What's the layout of your home?  My dh worked from home about 10 years before the pandemic.  At first his office was everywhere.  Computers were everywhere.  We solved the problem by turning the dining room into a kid bedroom and putting DH upstairs in the small bedroom.  It just worked out that way since we needed to move DS to the ground floor for accessibility.  Dh's office is a disaster, but it has a door.  You need a door and to write off that space.  If he's anything like my DH, he will never just decide to completely organize it one day.  The best my husband does is move piles and sweep occasionally. It is what it is.  That room pays for the rest of the house.

So, what's your blueprint.  Is there a guest room you can give up.  It would be less disruptive day-to-day if guests crashed in the family room.  Can you install pocket or barn doors on the space.  If you want to maintain the light, you can do a frosted glass situation.  Would covering the walls with bookcases that have doors help?
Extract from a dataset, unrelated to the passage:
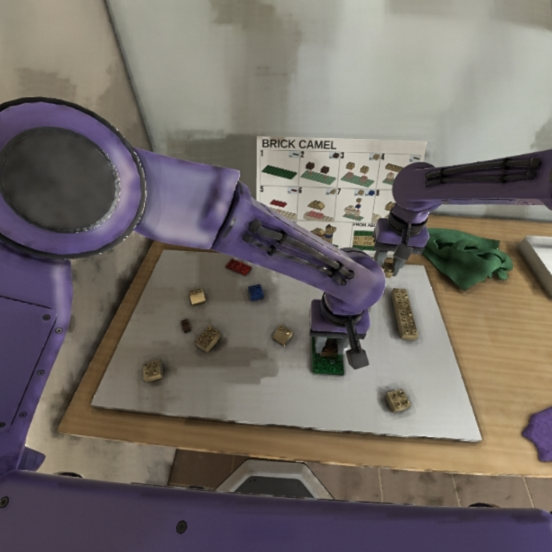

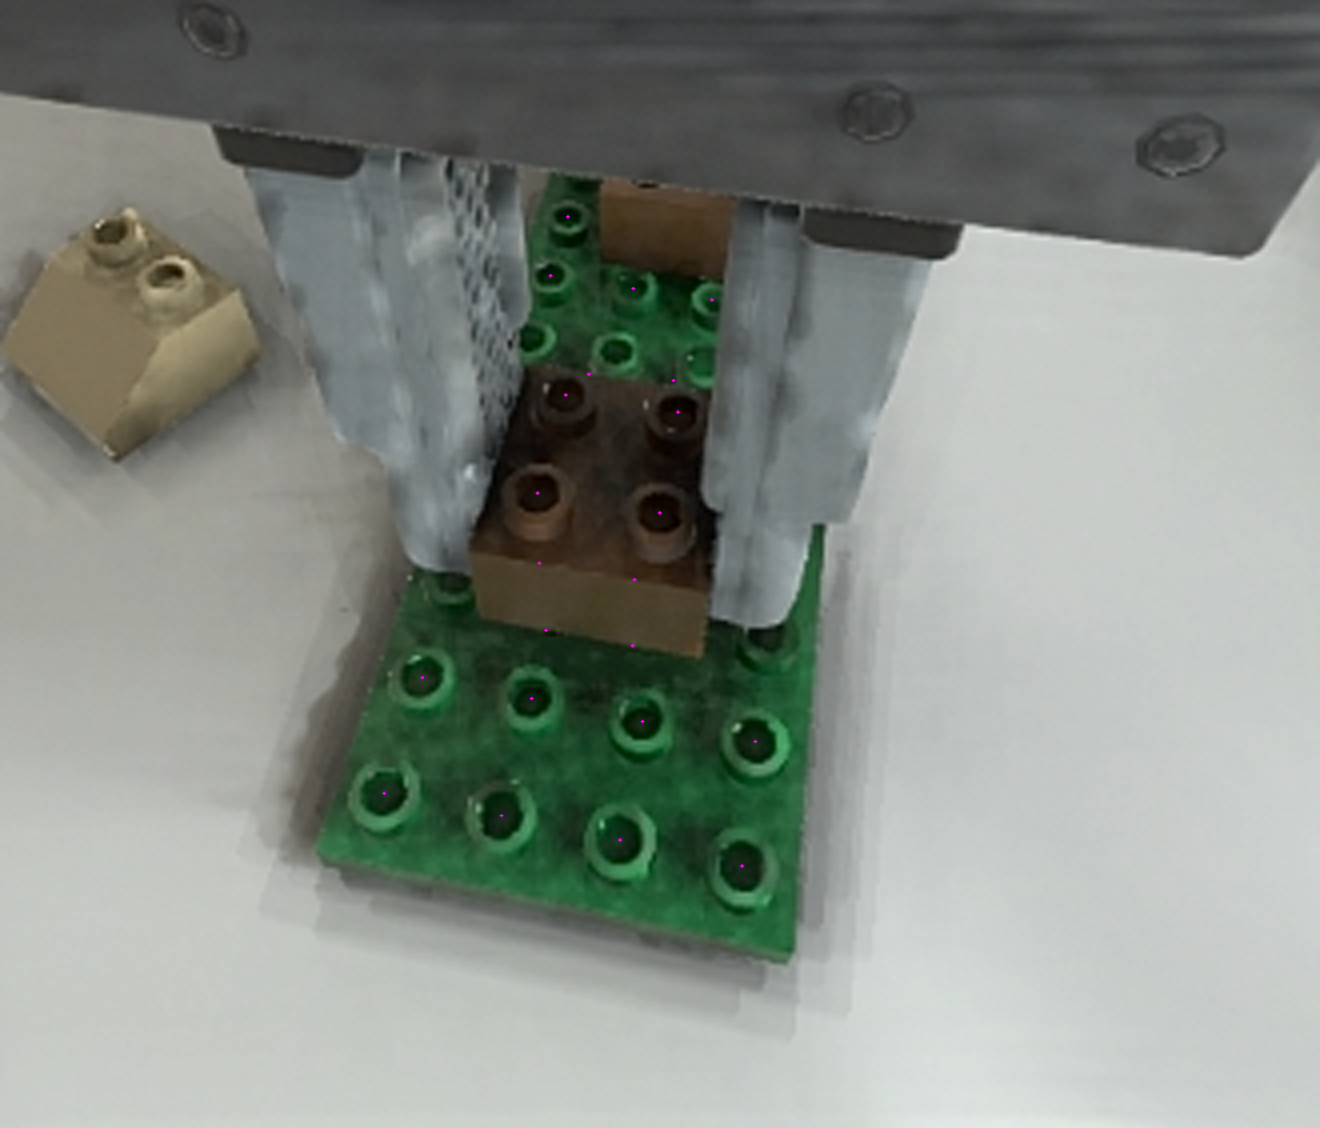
Or would he leave them all open all the time?  Is there any other place with light that you can block off easier?  Can you put a large egress window in the basement and move him down there? 

We started with Dh in the master bedroom.  It made sense at first because we don't really use that room during office hours, but hs job requires SO MANY darned computers that it was impossible to sustain.  Would he consider investing in some sort of out building like a large shed that you can heat?  He needs the space and you need to not see it.  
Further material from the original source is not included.